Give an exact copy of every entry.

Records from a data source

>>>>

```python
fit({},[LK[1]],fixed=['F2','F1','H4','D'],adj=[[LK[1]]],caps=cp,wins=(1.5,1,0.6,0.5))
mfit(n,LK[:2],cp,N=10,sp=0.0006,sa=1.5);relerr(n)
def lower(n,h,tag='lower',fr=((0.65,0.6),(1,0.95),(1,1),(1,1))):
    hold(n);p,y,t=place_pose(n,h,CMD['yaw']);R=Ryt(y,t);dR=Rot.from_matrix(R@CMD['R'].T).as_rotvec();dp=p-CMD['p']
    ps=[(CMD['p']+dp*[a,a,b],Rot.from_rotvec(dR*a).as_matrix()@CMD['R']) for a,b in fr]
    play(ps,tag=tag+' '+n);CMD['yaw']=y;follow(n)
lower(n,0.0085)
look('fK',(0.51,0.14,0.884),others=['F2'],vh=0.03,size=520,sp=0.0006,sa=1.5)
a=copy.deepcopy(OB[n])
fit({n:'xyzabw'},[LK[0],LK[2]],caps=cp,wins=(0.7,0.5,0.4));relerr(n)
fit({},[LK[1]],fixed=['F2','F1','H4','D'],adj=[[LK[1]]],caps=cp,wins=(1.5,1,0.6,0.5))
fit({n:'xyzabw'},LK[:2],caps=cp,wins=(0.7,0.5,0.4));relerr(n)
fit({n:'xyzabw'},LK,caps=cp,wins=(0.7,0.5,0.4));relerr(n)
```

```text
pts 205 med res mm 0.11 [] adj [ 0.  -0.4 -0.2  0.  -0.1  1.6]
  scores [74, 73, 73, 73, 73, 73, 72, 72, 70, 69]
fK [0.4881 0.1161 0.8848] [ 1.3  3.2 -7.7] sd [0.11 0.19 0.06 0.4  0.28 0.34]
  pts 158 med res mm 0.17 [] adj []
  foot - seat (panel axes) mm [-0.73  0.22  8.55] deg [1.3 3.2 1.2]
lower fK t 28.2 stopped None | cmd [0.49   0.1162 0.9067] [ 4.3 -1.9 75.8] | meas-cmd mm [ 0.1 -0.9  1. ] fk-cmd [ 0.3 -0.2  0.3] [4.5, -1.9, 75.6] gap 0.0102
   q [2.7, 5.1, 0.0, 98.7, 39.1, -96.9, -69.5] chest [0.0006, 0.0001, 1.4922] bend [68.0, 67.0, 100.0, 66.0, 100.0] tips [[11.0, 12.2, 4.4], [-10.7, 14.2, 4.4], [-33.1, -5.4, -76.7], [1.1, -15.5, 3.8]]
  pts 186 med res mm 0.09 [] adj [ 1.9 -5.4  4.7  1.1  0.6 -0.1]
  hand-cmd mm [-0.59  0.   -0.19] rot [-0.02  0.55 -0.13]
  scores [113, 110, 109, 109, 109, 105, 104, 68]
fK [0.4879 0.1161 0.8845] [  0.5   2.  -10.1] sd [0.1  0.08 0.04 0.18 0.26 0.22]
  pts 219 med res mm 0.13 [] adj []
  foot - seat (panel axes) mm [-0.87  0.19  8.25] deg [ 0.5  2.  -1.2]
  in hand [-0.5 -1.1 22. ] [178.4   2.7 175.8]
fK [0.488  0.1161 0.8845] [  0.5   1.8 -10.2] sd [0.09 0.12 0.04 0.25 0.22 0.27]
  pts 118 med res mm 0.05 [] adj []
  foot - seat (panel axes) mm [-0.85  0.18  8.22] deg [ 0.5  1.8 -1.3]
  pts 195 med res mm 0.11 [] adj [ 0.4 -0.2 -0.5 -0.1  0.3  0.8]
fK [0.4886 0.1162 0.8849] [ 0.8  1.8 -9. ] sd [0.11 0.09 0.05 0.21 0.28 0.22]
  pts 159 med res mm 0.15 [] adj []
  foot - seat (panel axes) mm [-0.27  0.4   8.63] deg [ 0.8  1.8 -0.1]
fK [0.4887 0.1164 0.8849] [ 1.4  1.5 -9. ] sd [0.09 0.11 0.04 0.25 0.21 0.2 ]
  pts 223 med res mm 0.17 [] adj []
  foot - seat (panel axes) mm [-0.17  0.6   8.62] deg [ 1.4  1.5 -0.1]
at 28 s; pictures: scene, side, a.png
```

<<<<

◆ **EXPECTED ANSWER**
```python
fit({},[LK[1]],fixed=['F2','F1','H4','D'],adj=[[LK[1]]],caps=cp,wins=(1.5,1,0.6,0.5))
mfit(n,LK[:2],cp,N=10,sp=0.0006,sa=1.5);relerr(n)
def lower(n,h,tag='lower',fr=((0.65,0.6),(1,0.95),(1,1),(1,1))):
    hold(n);p,y,t=place_pose(n,h,CMD['yaw']);R=Ryt(y,t);dR=Rot.from_matrix(R@CMD['R'].T).as_rotvec();dp=p-CMD['p']
    ps=[(CMD['p']+dp*[a,a,b],Rot.from_rotvec(dR*a).as_matrix()@CMD['R']) for a,b in fr]
    play(ps,tag=tag+' '+n);CMD['yaw']=y;follow(n)
lower(n,0.0085)
look('fK',(0.51,0.14,0.884),others=['F2'],vh=0.03,size=520,sp=0.0006,sa=1.5)
a=copy.deepcopy(OB[n])
fit({n:'xyzabw'},[LK[0],LK[2]],caps=cp,wins=(0.7,0.5,0.4));relerr(n)
fit({},[LK[1]],fixed=['F2','F1','H4','D'],adj=[[LK[1]]],caps=cp,wins=(1.5,1,0.6,0.5))
fit({n:'xyzabw'},LK[:2],caps=cp,wins=(0.7,0.5,0.4));relerr(n)
fit({n:'xyzabw'},LK,caps=cp,wins=(0.7,0.5,0.4));relerr(n)
```

```text
pts 205 med res mm 0.11 [] adj [ 0.  -0.4 -0.2  0.  -0.1  1.6]
  scores [74, 73, 73, 73, 73, 73, 72, 72, 70, 69]
fK [0.4881 0.1161 0.8848] [ 1.3  3.2 -7.7] sd [0.11 0.19 0.06 0.4  0.28 0.34]
  pts 158 med res mm 0.17 [] adj []
  foot - seat (panel axes) mm [-0.73  0.22  8.55] deg [1.3 3.2 1.2]
lower fK t 28.2 stopped None | cmd [0.49   0.1162 0.9067] [ 4.3 -1.9 75.8] | meas-cmd mm [ 0.1 -0.9  1. ] fk-cmd [ 0.3 -0.2  0.3] [4.5, -1.9, 75.6] gap 0.0102
   q [2.7, 5.1, 0.0, 98.7, 39.1, -96.9, -69.5] chest [0.0006, 0.0001, 1.4922] bend [68.0, 67.0, 100.0, 66.0, 100.0] tips [[11.0, 12.2, 4.4], [-10.7, 14.2, 4.4], [-33.1, -5.4, -76.7], [1.1, -15.5, 3.8]]
  pts 186 med res mm 0.09 [] adj [ 1.9 -5.4  4.7  1.1  0.6 -0.1]
  hand-cmd mm [-0.59  0.   -0.19] rot [-0.02  0.55 -0.13]
  scores [113, 110, 109, 109, 109, 105, 104, 68]
fK [0.4879 0.1161 0.8845] [  0.5   2.  -10.1] sd [0.1  0.08 0.04 0.18 0.26 0.22]
  pts 219 med res mm 0.13 [] adj []
  foot - seat (panel axes) mm [-0.87  0.19  8.25] deg [ 0.5  2.  -1.2]
  in hand [-0.5 -1.1 22. ] [178.4   2.7 175.8]
fK [0.488  0.1161 0.8845] [  0.5   1.8 -10.2] sd [0.09 0.12 0.04 0.25 0.22 0.27]
  pts 118 med res mm 0.05 [] adj []
  foot - seat (panel axes) mm [-0.85  0.18  8.22] deg [ 0.5  1.8 -1.3]
  pts 195 med res mm 0.11 [] adj [ 0.4 -0.2 -0.5 -0.1  0.3  0.8]
fK [0.4886 0.1162 0.8849] [ 0.8  1.8 -9. ] sd [0.11 0.09 0.05 0.21 0.28 0.22]
  pts 159 med res mm 0.15 [] adj []
  foot - seat (panel axes) mm [-0.27  0.4   8.63] deg [ 0.8  1.8 -0.1]
fK [0.4887 0.1164 0.8849] [ 1.4  1.5 -9. ] sd [0.09 0.11 0.04 0.25 0.21 0.2 ]
  pts 223 med res mm 0.17 [] adj []
  foot - seat (panel axes) mm [-0.17  0.6   8.62] deg [ 1.4  1.5 -0.1]
at 28 s; pictures: scene, side, a.png
```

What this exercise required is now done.